Providing 101
Still plenty of snow up on the mountain where Bill and Shelley live.
Last week at the community operated rope tow practically in their back yard.
So we are still in the process of providing. Had to put in another tough day of winter king fishing.
Bill proclaims that these are the “best kings” he’s ever tasted. But there is more to providing than fish. Moose, Caribou and beer for starters. So we started the beer; Bill makes a nice Porter.
First boil everything, including your fingertips.
Ther coil of copper tubing is for rapid cooling during the process.
Then assemble the manifold for draining off the Mash.
Then add the grains.
A secret blend of raw and roasted grains.
Next pour in 180 degree water and soak for 90 min. This is the mash. Then filter through the manifold into boiling pot.
Boil Wort one hour, adding hops at specific intervals. After this boil, remove hops and reduce the temperature to 75 degrees. Drain into fermentation tank, add yeast and set inside for four days, or there abouts. Bill has a slick setup for the cooling. He inserts the copper coil then runs well water through it, dumping the exit water into the 1500 gal cistern which serves as a buffer for the very low volume well.

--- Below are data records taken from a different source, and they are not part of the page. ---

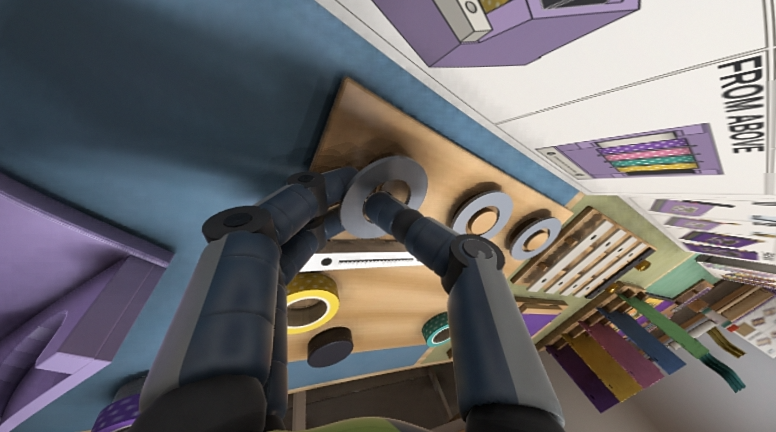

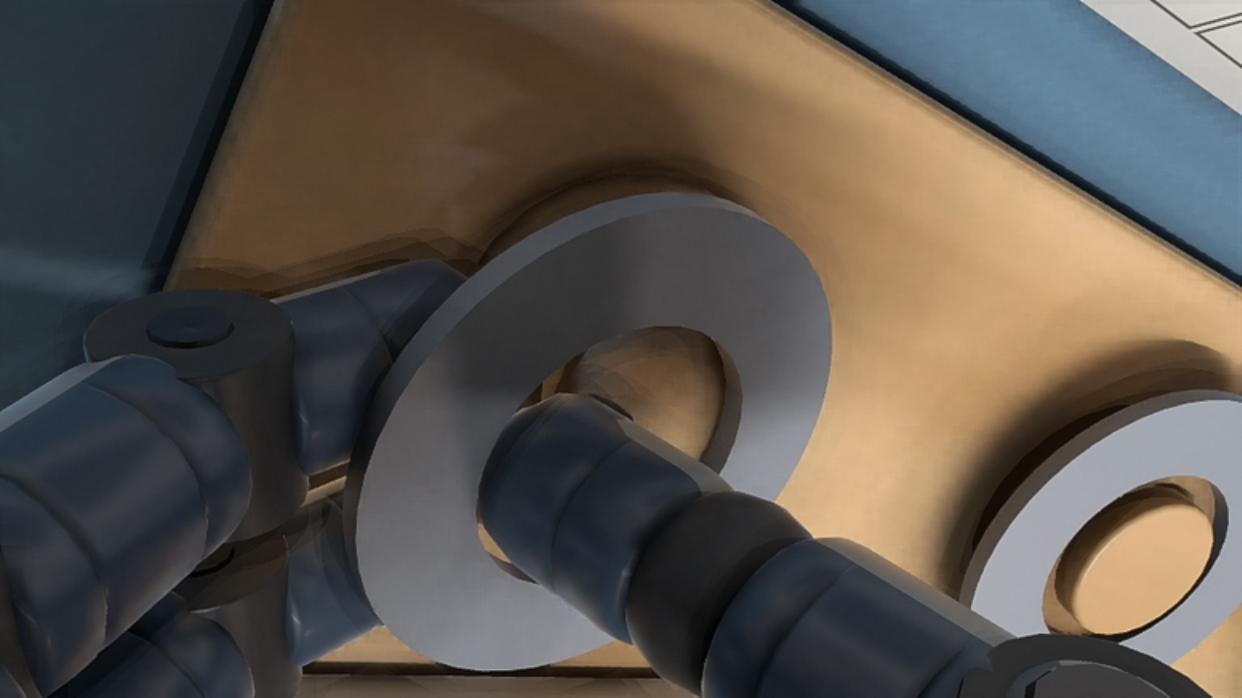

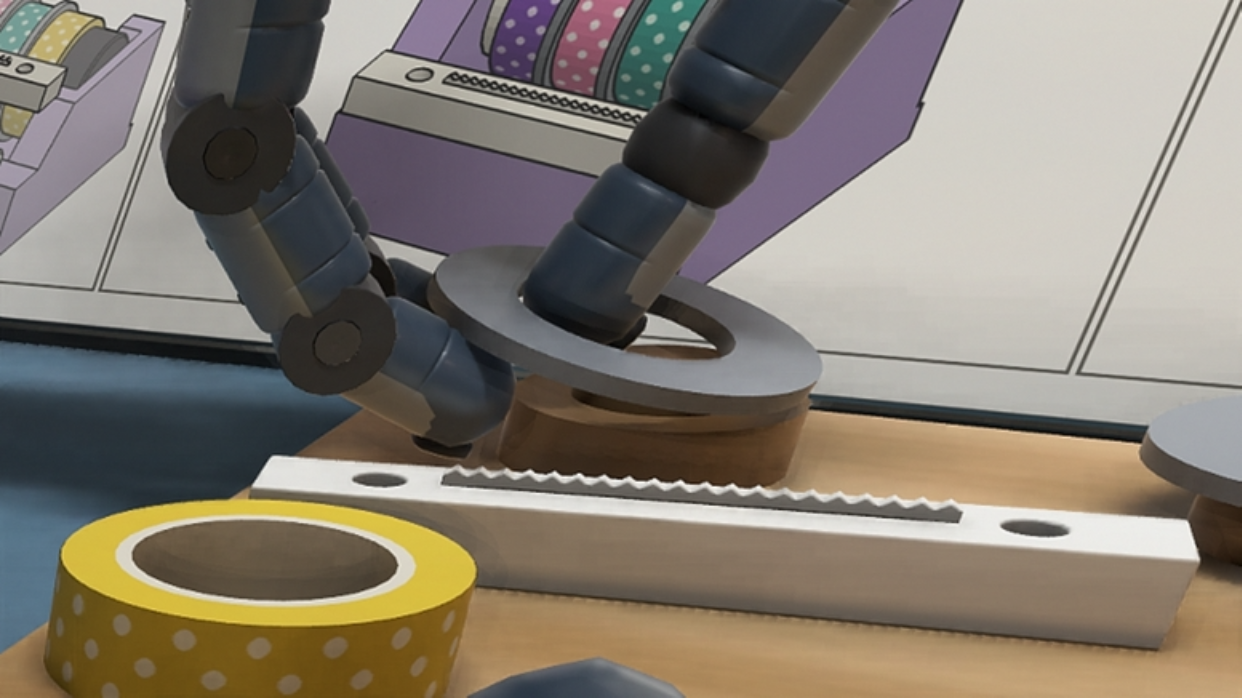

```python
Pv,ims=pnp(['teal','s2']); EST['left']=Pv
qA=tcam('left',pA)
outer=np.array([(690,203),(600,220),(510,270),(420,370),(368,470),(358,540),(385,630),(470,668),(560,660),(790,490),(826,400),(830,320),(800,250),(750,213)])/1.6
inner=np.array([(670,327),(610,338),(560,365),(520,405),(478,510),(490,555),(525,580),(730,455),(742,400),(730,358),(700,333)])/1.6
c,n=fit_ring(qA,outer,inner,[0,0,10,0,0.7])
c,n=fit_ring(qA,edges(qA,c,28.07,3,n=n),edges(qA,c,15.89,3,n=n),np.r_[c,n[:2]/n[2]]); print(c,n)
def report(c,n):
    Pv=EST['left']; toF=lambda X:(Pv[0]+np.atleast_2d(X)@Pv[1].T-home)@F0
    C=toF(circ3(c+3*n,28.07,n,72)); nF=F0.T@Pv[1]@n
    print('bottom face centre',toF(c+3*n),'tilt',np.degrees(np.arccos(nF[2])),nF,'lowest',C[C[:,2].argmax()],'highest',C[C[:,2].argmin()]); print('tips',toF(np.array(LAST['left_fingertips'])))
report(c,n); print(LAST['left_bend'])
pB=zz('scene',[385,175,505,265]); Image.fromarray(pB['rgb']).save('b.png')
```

After fermenting for a few days in the plastic tank, he siphons off the brew into a glass container and the extra goes into containers. That portion will remain flat and get consumed while we wait for the last of the fermentation to take place in the bottle. You gotta do something with the extra!
It has it’s own T shirt blanket.
After he’s sure the fermentation is done, he decants it into the keg. There it is reduced to refrigerator temp and pressurized with CO2.
It holds an honored place on the workbench.
Now, where is that moose?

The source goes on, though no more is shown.